AMSI dan PWI Bahas Kampanye ‘No Tax for Knowledge’ Dukung Ekosistem Media Sehat

  • Bagikan

JAKARTA (GemaNegeri.com) – Jajaran pengurus Asosiasi Media Siber Indonesia (AMSI) Pusat melakukan kunjungan ke Kantor Persatuan Wartawan Indonesia (PWI) Pusat, Jumat (17/10/2025).
Pertemuan tersebut menjadi momentum bagi kedua organisasi pers untuk mendiskusikan kampanye bersama bertajuk “No Tax for Knowledge.”

Delegasi AMSI dipimpin langsung oleh Ketua Umum Wahyu Dhyatmika, didampingi Sekretaris Jenderal Maryadi dan Wenseslaus Manggut.
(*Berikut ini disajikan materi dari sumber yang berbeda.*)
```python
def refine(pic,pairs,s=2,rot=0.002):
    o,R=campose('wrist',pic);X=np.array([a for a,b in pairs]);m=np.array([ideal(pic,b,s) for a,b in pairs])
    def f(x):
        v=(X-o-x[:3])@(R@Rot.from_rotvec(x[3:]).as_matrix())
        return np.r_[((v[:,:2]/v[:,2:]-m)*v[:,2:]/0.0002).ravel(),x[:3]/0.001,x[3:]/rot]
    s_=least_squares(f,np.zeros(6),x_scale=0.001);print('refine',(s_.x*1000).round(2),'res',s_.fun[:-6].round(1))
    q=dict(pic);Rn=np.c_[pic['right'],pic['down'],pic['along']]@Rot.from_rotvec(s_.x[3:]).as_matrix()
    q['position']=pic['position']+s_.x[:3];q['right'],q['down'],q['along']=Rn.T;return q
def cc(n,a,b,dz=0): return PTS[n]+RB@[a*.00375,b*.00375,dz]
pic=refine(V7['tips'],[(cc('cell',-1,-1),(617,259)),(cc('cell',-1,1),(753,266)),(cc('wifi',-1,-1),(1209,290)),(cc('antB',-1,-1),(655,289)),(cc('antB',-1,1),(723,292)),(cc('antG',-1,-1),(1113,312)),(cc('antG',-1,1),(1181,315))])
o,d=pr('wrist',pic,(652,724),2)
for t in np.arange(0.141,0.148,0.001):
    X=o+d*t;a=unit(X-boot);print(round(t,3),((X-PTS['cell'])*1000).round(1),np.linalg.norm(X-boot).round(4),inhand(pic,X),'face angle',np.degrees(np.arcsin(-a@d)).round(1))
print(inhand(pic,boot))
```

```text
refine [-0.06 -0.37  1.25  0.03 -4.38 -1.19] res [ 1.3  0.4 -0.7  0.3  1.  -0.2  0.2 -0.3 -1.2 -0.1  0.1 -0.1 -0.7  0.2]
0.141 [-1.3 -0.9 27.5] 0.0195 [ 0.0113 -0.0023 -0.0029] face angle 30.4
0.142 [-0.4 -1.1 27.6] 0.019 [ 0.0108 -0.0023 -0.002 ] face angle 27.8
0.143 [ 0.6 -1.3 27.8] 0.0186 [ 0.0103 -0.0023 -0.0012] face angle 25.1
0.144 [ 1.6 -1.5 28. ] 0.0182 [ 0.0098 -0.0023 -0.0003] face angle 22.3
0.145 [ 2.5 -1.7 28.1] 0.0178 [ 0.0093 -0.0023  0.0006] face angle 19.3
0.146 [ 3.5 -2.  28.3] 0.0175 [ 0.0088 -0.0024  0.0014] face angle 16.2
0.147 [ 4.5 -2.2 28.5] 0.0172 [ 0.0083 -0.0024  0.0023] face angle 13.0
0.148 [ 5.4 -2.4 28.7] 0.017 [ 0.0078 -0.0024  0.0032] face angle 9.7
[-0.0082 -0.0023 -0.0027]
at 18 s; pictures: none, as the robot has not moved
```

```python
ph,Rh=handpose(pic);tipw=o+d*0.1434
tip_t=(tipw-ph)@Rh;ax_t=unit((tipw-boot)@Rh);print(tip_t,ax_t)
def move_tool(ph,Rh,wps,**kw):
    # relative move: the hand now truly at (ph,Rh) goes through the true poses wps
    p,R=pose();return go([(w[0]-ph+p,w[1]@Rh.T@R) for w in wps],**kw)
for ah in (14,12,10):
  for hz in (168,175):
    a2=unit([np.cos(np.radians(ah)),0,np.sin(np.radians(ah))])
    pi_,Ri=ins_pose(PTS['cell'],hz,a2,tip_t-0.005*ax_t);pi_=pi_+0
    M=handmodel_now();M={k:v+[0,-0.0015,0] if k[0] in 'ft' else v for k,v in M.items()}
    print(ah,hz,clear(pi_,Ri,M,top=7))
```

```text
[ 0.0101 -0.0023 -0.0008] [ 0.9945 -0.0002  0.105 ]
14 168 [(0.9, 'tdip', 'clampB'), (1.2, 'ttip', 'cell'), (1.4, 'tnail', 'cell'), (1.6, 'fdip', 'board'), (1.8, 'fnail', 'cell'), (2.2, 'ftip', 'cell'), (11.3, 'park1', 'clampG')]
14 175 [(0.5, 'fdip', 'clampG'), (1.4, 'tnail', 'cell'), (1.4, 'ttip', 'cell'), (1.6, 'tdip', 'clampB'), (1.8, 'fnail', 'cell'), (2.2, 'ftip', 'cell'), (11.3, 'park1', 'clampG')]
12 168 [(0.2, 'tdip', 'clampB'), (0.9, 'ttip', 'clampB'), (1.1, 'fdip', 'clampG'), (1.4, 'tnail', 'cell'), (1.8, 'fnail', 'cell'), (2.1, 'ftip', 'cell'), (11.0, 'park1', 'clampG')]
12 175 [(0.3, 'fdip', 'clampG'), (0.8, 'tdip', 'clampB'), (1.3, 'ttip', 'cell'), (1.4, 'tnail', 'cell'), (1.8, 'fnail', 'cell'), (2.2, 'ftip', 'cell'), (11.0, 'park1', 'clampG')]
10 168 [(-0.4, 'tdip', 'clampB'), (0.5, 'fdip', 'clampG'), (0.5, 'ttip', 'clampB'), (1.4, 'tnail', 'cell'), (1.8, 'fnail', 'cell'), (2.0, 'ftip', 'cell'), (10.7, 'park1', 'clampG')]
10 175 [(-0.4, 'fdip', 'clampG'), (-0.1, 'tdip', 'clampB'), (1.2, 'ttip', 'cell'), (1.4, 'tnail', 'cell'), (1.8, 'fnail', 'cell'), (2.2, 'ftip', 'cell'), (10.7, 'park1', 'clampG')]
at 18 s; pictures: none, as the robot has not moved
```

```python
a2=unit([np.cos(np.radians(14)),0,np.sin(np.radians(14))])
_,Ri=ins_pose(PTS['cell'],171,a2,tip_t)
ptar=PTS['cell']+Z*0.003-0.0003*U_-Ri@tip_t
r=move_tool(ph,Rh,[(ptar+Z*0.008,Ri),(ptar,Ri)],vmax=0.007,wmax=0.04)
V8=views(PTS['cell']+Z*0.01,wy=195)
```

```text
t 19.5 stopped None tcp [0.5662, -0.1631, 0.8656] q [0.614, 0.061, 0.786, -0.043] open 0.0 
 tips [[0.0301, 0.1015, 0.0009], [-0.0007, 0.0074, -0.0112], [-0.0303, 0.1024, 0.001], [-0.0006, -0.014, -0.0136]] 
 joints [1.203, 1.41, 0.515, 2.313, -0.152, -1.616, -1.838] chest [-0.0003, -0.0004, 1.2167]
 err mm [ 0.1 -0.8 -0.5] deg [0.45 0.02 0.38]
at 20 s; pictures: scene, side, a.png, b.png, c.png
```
Mereka disambut oleh Ketua Umum PWI Pusat Akhmad Munir beserta jajaran pengurus.

Dalam pertemuan itu, Wahyu Dhyatmika menjelaskan bahwa kampanye No Tax for Knowledge bertujuan mendorong pemerintah mengembalikan kebijakan fiskal yang menopang sektor-sektor penting dalam penyebaran ilmu pengetahuan dan informasi, seperti industri media, penerbitan, percetakan buku, dan institusi pendidikan.

“Tekanan ekonomi yang dialami ekosistem pengetahuan saat ini sudah kritis akibat disrupsi digital. Kondisi ini diperparah karena dukungan fiskal yang pernah diberikan pemerintah kini telah dicabut,” ujar Wahyu.
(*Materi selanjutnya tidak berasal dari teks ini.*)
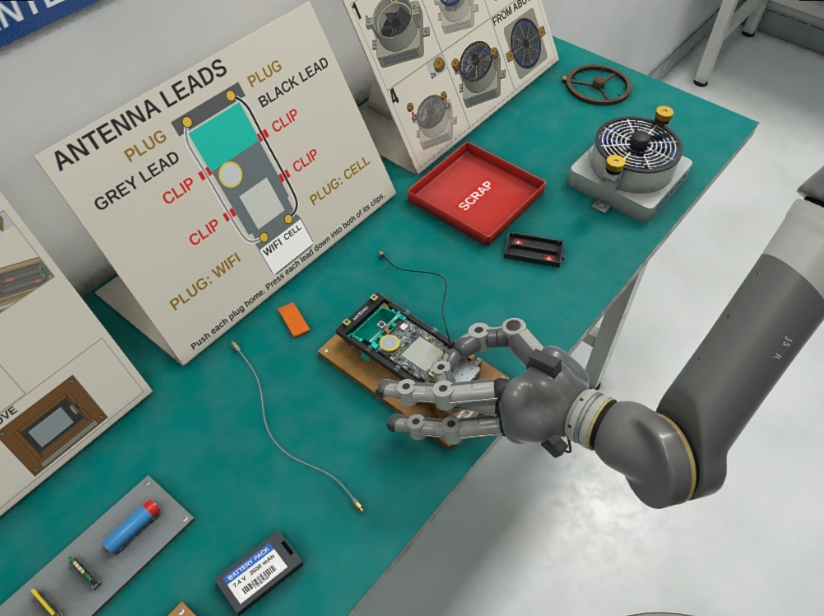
Ia mencontohkan, pemerintah pernah memberi insentif pajak untuk media, seperti PPh 21 yang ditanggung pemerintah dan potongan pajak kertas pada masa pandemi COVID-19. Namun, kebijakan tersebut kini tidak lagi berlaku.

Menanggapi hal itu, Ketua Umum PWI Pusat Akhmad Munir menyatakan dukungannya terhadap kampanye yang diinisiasi AMSI tersebut.

“Kami di PWI Pusat sepakat dengan kawan-kawan AMSI. Kondisi pers kita saat ini memang sedang berat, terhimpit dari berbagai sisi,” ungkap Munir.

Ia menegaskan, di bawah kepemimpinannya PWI berkomitmen mendorong ekosistem media yang sehat agar dapat menyajikan informasi yang jujur dan berkualitas kepada publik.

“Menjadi garis ikhtiar PWI juga, agar ekosistem pers dan media kita bisa tumbuh, sehat, serta kuat,” tegas Munir yang juga menjabat sebagai Direktur Utama LKBN Antara.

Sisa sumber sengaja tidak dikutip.